Han Tiauw Tjong, Semarang yang di bangun pada tahun 1932, adalah sebagai
Pada rancangan rumah tinggal ini Beliau sangat mengedepankan iklim dimana
tempat itu dibangun dan dengan pemakaian bahan – bahan local serta bentuk
bangunan yang mencirikan arsitektur modern dipadu dengan arsitektur local atau
kedaerahan. Arsitektur local terlihat pada bahan material yang digunakannya
seperti pemakaian material batu bata yang bisa didapatkan dari daerah setempat,
kemudian juga tidak kalah penting bentuk teritisan panjang dan lebar yang
diakumulasikan untuk menghindari adanya tampias serta sinar matahari langsung
yang masuk ke dalam bangunan.

Selain itu juga terlihat Beliau menggunakan unsur-unsur Barat dan Timur.

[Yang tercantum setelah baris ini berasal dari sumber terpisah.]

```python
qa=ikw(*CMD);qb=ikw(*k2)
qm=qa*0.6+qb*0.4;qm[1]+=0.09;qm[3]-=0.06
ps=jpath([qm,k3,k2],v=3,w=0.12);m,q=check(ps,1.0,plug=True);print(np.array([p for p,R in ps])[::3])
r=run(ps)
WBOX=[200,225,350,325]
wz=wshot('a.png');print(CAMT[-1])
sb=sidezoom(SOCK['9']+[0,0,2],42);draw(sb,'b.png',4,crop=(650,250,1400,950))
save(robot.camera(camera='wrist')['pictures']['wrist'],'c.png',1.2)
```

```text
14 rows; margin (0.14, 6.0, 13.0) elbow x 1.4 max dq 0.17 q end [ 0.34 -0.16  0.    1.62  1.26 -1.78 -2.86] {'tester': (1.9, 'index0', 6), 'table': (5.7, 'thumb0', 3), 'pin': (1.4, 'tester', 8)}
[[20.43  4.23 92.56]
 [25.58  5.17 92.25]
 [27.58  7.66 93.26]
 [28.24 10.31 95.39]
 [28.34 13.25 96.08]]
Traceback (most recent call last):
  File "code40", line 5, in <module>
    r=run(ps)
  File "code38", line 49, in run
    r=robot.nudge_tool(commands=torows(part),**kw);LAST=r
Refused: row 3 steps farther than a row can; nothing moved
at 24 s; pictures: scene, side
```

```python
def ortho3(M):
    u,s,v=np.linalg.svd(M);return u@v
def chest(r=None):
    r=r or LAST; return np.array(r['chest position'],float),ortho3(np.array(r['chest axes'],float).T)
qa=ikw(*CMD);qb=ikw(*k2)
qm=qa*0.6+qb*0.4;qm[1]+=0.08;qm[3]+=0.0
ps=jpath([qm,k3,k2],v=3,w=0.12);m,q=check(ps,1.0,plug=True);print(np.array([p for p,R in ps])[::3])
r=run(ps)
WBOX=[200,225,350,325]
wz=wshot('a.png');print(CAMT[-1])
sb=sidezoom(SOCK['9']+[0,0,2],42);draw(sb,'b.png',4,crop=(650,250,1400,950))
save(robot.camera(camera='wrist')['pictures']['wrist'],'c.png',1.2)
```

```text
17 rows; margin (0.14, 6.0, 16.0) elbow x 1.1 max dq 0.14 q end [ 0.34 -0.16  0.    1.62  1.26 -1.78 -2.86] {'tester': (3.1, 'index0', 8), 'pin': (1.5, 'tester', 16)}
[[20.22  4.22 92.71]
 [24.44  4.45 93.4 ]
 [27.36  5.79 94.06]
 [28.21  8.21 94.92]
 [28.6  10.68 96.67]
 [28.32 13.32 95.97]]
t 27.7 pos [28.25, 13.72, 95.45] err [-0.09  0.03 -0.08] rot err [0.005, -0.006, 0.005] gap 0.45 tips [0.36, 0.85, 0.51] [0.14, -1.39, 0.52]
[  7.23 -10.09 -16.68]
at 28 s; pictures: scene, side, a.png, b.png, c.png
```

Unsur
barat dapat terlihat pada bentuk bangunan yang tidak terlalu rumit melainkan
bentuk dasar sederhana sedangkan unsur timur ditempatkan pada interior
ruangan serta perabot atau furniture dalam bangunan. Rancangan Beliau juga
lebih menonjolkan bentuk-bentuk dari gaya dari arsitek Frank Lloyd Wright.
Bentuk–bentuk yang konvensional baik denah maupun tampilan luar tidak terlalu
rumit sehingga banyak diminati oleh kebanyakan orang atau clien dari Liem.